The other issues that most affect the industry? Immigration policy and climate policy. “It’s no secret that a lot of immigrants work in the restaurant industry—most of them on the books, paying taxes,” Colicchio says. “We need immigration policy to bring workers in where they have the same protections as anyone else in this country. We need a guest worker program that works.”

Biden generally agrees with Colicchio’s assessment of the shortcomings of these programs; his campaign’s immigration platform notes that the U.S.’s current temporary worker program is “cumbersome, bureaucratic, and inflexible.” He pledges to work with Congress to reform the temporary work visa system.

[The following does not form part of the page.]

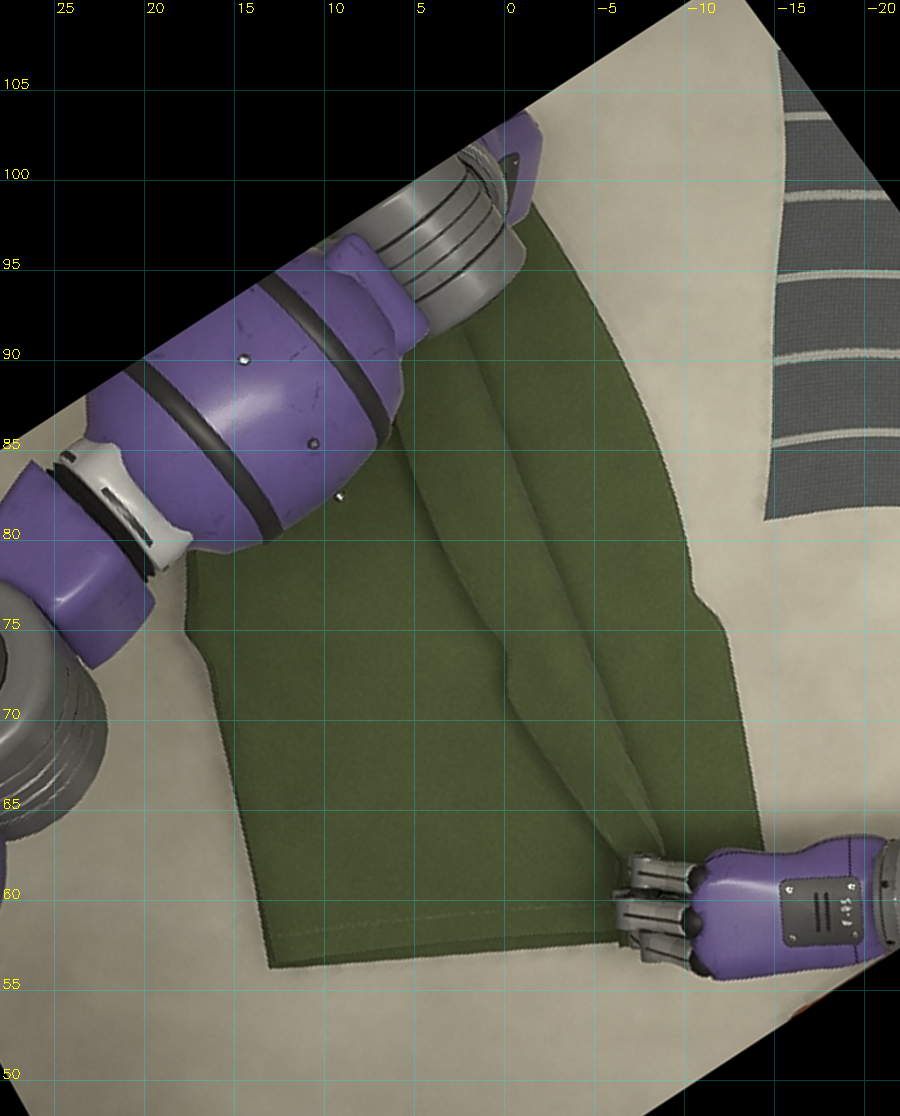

Trump’s immigration policy generally runs counter to the kind of protections for immigrant restaurant and food industry workers that Colicchio describes. The President supports a wall at the U.S.-Mexico border and other restrictions on both authorized and unauthorized immigration. At the onset of the coronavirus pandemic, the White House moved to suspend programs for temporary foreign workers, citing high unemployment within the U.S.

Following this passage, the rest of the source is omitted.